Prolog doesn't give multiple solutions to my goal.



Hello.

I wrote this minimal example code to explain my problem.
The predicate `compute` take a list as input; this list
is a set of instructions like 'put_a', 'put_b' and 'put_x_or_y'.
When it reads 'put_a', it appends an `a` to the
instructions list, and so on; after it, the read instruction
is deleted.
When it reads `put_x_or_y` it can appends an `x`
or an `y` in a nondeterministic fashion.

This is the code:

% =================== %

compute(List):-
finished(List),
nl, write('Outcome of the computation: '), write(List).

compute([put_a|Tail]):-
append(Tail,[a],UpdatedList),
compute(UpdatedList).

compute([put_b|Tail]):-
append(Tail,[b],UpdatedList),
compute(UpdatedList).

compute([put_x_or_y|Tail]):-
append(Tail,[x],UpdatedList),
compute(UpdatedList).

compute([put_x_or_y|Tail]):-
append(Tail,[y],UpdatedList),
compute(UpdatedList).

finished(List):-
not(member(put_a,List)),
not(member(put_b,List)),
not(member(put_x_or_y,List)).

% =================== %

When I wrote that I expected for a query like

?- compute([put_a,put_x_or_y,put_x_or_y,put_b]).

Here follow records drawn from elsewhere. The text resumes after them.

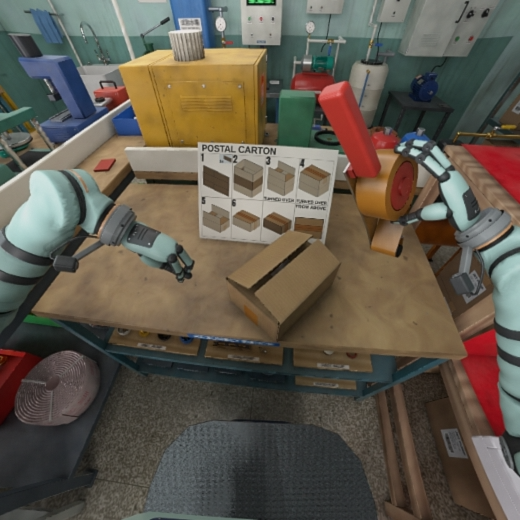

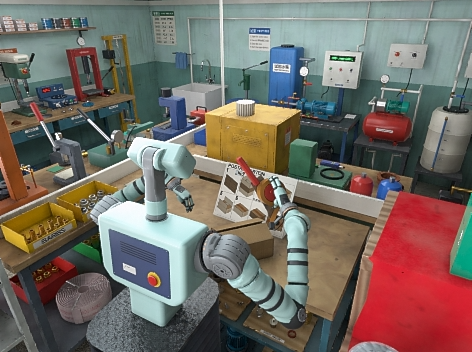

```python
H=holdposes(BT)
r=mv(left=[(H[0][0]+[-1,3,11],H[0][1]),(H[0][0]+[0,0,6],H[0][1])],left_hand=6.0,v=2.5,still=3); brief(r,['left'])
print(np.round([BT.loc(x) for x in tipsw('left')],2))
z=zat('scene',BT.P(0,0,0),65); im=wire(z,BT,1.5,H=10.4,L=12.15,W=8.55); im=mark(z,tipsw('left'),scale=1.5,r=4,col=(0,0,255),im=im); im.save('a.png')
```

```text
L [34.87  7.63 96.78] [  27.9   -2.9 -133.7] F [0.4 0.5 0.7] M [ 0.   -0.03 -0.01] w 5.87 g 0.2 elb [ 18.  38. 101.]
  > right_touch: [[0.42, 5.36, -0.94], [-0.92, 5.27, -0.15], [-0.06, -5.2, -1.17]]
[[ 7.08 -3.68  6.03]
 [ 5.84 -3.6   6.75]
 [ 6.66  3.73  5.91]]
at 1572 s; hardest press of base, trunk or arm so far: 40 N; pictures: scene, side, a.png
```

all the possible result, i.e.

[a, x, x, b]
[a, x, y, b]
[a, y, x, b]
[a, y, y, b]

afterall Prolog has multiple choices for the
head to match with [put_x_or_y|Tail], and after
the goal succeds it should go back on his steps
to take the ways previusly ignored...

But instead of it I got only [a, x, x, b].

Why backtracking doesn't do my game?